鹿田遺跡第7次調査出土のサル形木製品
写真のお猿さんは、岡山市鹿田遺跡第7次調査で出土した、非常にめずらしいサルを形どった木製品です。頭には烏帽子をかぶり、顔とおしりを赤く塗っており、わかりにくいですが手と体毛を黒い色で表現しています。体の中央に穴が開いており、足の先は何かを差し込んだような凹みがあります。
大きさは。高さ9.3センチ、幅3.5センチ、厚さ1.5センチ。
このお猿さんは、中世の巨大な四角にめぐると考えられる溝のなかから出土しました。時期は14世紀頃ですので、鎌倉時代の終わりから室町時代の始めまでの間の可能性があります。

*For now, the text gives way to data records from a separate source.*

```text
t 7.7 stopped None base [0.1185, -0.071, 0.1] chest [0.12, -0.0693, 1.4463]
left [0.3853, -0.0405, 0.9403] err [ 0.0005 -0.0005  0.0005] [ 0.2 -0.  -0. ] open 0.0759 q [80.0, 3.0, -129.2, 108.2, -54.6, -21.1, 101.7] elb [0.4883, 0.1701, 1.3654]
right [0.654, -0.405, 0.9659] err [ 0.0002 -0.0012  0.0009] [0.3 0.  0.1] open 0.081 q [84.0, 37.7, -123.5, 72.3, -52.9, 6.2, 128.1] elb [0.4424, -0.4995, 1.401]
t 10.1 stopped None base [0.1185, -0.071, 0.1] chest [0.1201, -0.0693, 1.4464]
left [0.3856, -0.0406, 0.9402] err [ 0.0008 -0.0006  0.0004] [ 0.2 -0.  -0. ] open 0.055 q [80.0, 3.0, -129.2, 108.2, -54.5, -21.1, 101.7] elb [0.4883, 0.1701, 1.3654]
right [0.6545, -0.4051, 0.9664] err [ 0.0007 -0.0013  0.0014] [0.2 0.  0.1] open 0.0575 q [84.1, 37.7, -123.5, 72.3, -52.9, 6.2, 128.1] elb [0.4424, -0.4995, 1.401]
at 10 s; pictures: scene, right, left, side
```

さて、このお猿さんは一体何で、何に使われたのでしょうか。烏帽子をかぶったサルの容姿からして、すぐに思い付くのが猿まわしに関連するのではないかという推測です。鎌倉時代の文献に吉備の美作の国から猿を連れてきて、舞わせたという記述があり、同じ岡山であるいという偶然からして可能性が高いでしょう。もし、そうであるとすれば芸能史的・風俗史的にみて非常に興味深いことです。
その他、岡山県等では馬屋の守り神として猿が崇拝されていましたが、そのような場面に使われたものかもしれません。